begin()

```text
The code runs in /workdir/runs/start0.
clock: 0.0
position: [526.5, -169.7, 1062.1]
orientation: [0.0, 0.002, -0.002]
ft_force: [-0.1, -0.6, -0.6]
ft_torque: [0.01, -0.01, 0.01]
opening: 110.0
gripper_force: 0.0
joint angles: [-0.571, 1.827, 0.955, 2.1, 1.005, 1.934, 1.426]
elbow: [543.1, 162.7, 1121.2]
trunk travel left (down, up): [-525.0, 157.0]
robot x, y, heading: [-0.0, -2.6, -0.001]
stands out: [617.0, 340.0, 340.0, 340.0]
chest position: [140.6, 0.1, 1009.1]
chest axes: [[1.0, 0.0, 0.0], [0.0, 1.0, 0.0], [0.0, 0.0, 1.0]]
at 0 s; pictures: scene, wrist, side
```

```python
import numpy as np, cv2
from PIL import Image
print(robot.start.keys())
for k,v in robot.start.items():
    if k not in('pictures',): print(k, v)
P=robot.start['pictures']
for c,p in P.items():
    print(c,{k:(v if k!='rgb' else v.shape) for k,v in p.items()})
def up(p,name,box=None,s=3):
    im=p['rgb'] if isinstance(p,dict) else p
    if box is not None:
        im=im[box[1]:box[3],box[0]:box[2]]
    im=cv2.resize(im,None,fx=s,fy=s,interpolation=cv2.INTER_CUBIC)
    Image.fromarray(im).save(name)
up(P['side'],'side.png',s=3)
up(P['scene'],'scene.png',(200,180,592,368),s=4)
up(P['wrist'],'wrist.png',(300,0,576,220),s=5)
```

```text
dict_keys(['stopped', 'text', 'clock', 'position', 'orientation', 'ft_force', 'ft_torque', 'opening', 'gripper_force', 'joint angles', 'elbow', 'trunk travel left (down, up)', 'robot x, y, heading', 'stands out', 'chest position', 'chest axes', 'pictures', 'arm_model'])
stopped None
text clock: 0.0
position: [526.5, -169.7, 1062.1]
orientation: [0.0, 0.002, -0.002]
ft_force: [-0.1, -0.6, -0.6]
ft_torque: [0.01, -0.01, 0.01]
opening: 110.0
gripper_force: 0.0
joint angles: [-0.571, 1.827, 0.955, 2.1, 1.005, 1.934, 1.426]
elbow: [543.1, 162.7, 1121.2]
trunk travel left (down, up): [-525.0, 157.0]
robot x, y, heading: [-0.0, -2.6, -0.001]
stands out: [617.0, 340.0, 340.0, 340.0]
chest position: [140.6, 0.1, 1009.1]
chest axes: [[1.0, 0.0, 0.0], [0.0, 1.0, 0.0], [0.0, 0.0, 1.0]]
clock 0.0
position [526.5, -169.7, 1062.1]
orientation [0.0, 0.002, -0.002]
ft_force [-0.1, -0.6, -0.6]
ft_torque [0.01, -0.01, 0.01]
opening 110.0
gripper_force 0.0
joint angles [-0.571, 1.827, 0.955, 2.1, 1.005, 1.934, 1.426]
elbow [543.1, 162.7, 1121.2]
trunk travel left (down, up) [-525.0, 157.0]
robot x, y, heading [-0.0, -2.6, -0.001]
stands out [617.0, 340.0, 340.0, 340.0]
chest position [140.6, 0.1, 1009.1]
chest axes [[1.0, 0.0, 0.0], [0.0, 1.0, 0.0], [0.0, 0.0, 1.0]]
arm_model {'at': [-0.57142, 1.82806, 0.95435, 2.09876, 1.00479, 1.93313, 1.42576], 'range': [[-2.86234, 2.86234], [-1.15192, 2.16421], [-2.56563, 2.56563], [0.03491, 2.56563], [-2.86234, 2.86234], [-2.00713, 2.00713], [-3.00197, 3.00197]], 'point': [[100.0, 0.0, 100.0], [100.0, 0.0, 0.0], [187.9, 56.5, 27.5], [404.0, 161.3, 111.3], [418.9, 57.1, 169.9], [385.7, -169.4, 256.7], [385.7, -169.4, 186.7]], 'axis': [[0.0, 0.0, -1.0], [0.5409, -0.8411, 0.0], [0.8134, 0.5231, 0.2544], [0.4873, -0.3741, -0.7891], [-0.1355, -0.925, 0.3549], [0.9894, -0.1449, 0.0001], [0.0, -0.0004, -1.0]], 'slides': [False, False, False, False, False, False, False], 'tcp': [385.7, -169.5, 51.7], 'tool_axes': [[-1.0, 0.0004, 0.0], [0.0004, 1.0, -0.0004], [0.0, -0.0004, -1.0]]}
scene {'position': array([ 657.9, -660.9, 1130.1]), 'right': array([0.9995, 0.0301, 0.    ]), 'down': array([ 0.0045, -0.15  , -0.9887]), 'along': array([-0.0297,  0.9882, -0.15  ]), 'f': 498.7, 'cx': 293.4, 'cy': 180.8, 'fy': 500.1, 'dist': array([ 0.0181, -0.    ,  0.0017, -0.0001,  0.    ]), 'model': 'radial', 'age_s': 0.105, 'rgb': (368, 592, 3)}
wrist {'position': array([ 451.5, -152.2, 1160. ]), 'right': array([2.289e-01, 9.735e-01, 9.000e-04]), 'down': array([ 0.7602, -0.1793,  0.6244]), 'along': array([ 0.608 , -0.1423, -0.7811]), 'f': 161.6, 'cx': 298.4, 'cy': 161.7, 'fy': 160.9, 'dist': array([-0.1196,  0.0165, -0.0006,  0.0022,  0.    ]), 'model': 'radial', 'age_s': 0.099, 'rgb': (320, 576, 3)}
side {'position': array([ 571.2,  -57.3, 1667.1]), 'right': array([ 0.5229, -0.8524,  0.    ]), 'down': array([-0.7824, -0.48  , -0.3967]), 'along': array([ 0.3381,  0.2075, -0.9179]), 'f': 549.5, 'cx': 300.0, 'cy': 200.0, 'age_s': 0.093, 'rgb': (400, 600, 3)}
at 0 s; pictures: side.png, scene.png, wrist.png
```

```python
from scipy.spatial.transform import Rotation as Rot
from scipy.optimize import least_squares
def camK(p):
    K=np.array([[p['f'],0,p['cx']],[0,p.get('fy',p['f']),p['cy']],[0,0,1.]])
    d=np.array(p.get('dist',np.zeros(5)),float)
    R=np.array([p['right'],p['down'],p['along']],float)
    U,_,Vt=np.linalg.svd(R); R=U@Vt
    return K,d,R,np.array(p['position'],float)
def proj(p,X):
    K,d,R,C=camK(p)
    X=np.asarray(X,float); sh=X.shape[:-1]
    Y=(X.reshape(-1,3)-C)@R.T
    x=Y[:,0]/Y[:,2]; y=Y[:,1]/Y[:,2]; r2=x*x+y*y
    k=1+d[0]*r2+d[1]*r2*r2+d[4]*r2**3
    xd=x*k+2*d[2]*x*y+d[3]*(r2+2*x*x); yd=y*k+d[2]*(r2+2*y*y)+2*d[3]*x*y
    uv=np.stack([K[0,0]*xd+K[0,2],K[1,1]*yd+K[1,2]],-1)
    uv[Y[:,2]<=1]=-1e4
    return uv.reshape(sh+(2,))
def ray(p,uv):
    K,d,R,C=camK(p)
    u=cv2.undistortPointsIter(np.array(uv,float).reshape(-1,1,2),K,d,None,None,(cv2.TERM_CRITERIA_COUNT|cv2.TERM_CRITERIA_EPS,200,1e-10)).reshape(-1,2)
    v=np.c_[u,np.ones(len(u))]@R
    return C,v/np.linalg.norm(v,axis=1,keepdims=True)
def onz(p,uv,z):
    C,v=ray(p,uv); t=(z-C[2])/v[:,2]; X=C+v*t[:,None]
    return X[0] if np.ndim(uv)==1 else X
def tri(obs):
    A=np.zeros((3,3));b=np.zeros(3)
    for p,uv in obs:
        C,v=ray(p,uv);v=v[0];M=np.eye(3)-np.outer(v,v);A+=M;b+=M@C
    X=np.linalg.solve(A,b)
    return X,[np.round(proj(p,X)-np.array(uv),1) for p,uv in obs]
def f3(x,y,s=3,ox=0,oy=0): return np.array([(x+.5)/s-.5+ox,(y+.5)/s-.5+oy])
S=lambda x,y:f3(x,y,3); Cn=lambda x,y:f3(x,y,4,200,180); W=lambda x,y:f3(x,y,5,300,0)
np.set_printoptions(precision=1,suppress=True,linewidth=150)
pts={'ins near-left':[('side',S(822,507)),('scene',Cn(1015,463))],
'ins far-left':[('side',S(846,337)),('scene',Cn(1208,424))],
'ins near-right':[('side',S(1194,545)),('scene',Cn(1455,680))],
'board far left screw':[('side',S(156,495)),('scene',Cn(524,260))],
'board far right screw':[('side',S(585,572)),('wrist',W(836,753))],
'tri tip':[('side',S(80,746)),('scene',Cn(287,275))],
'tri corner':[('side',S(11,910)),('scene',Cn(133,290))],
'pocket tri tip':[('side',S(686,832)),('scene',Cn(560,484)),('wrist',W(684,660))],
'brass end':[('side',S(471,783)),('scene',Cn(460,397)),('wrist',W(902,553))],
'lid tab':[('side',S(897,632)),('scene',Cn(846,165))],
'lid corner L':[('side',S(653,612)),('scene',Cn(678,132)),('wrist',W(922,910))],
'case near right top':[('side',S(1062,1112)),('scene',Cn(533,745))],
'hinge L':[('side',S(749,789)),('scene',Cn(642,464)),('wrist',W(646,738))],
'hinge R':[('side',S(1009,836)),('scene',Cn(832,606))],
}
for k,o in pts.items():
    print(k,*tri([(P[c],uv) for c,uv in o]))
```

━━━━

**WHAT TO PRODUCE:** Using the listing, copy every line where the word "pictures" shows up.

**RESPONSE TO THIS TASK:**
at 0 s; pictures: scene, wrist, side
    if k not in('pictures',): print(k, v)
P=robot.start['pictures']
dict_keys(['stopped', 'text', 'clock', 'position', 'orientation', 'ft_force', 'ft_torque', 'opening', 'gripper_force', 'joint angles', 'elbow', 'trunk travel left (down, up)', 'robot x, y, heading', 'stands out', 'chest position', 'chest axes', 'pictures', 'arm_model'])
at 0 s; pictures: side.png, scene.png, wrist.png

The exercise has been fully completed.